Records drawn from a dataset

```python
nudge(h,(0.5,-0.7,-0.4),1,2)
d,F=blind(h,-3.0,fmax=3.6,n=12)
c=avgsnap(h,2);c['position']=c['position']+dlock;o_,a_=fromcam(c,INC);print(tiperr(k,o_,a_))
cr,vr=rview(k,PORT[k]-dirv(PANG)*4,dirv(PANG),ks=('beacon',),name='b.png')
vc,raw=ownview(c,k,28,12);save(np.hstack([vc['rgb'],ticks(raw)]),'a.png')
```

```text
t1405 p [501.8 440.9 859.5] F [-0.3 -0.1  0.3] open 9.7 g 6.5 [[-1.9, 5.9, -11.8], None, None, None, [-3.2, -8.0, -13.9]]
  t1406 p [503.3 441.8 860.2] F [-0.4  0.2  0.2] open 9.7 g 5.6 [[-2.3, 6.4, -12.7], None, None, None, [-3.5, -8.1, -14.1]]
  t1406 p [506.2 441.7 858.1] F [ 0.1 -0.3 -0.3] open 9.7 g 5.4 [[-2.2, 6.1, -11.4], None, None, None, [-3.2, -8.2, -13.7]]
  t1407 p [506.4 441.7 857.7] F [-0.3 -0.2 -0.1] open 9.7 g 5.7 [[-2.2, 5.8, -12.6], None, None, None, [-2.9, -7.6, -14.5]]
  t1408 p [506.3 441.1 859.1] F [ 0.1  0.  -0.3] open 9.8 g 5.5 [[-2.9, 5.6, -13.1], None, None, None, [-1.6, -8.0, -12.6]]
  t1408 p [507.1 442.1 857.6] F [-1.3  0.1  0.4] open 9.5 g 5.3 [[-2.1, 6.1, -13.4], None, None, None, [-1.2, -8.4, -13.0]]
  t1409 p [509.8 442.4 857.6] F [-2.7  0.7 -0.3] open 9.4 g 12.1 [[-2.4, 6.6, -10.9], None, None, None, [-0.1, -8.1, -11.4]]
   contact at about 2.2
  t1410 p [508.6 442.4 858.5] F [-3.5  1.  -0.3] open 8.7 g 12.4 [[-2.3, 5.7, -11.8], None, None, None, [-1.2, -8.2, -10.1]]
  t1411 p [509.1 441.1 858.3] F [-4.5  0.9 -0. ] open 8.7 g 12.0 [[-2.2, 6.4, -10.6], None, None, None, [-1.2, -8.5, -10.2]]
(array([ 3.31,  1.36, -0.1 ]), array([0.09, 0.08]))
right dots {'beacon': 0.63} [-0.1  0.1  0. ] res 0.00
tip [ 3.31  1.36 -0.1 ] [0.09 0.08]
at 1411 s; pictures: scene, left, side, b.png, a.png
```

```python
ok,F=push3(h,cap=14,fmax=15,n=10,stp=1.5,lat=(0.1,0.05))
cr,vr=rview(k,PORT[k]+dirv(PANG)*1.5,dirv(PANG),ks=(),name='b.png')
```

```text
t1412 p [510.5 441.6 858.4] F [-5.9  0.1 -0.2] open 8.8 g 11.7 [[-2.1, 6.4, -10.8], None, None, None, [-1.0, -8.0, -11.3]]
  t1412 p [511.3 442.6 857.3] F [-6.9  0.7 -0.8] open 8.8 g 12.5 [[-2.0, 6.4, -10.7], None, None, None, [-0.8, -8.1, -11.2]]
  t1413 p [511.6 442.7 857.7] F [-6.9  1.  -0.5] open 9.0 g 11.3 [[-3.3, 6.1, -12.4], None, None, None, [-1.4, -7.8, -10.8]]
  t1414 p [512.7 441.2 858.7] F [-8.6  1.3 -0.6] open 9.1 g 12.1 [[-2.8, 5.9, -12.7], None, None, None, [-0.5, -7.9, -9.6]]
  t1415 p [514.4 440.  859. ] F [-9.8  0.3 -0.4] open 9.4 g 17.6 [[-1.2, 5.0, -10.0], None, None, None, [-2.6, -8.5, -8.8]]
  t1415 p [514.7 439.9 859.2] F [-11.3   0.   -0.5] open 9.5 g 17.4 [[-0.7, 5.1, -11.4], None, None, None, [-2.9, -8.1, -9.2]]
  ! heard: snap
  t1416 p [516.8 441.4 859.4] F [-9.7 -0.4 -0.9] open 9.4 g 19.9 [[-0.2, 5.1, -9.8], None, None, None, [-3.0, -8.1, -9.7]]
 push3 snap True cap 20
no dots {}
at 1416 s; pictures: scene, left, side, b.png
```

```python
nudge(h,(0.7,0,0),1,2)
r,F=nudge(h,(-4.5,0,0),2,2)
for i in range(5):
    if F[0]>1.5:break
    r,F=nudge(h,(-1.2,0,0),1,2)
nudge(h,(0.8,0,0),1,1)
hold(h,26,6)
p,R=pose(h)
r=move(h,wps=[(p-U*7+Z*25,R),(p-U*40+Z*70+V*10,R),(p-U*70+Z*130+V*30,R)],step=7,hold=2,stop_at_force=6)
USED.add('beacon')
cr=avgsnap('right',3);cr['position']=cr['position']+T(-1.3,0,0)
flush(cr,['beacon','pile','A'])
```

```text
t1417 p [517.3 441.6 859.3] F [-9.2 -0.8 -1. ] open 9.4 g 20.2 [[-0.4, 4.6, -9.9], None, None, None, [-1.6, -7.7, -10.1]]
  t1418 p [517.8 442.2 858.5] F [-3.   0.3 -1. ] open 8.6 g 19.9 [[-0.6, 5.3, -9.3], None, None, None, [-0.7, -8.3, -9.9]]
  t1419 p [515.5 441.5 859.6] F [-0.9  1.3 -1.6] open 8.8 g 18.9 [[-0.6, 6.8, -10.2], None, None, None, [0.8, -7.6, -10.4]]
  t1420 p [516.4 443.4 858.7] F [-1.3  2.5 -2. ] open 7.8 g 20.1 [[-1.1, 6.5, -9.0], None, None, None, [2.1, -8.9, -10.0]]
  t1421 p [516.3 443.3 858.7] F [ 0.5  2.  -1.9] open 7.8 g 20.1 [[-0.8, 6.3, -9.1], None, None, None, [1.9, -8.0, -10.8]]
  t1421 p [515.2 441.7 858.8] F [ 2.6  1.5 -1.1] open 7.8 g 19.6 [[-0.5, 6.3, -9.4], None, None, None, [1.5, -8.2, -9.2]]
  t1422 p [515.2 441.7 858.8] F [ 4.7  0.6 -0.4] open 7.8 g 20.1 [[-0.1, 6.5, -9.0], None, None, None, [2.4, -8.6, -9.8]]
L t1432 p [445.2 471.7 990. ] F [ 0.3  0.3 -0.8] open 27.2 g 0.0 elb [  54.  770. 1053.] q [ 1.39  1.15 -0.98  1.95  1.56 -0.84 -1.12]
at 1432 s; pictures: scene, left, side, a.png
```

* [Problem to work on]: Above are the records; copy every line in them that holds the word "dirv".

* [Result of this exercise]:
cr,vr=rview(k,PORT[k]-dirv(PANG)*4,dirv(PANG),ks=('beacon',),name='b.png')
cr,vr=rview(k,PORT[k]+dirv(PANG)*1.5,dirv(PANG),ks=(),name='b.png')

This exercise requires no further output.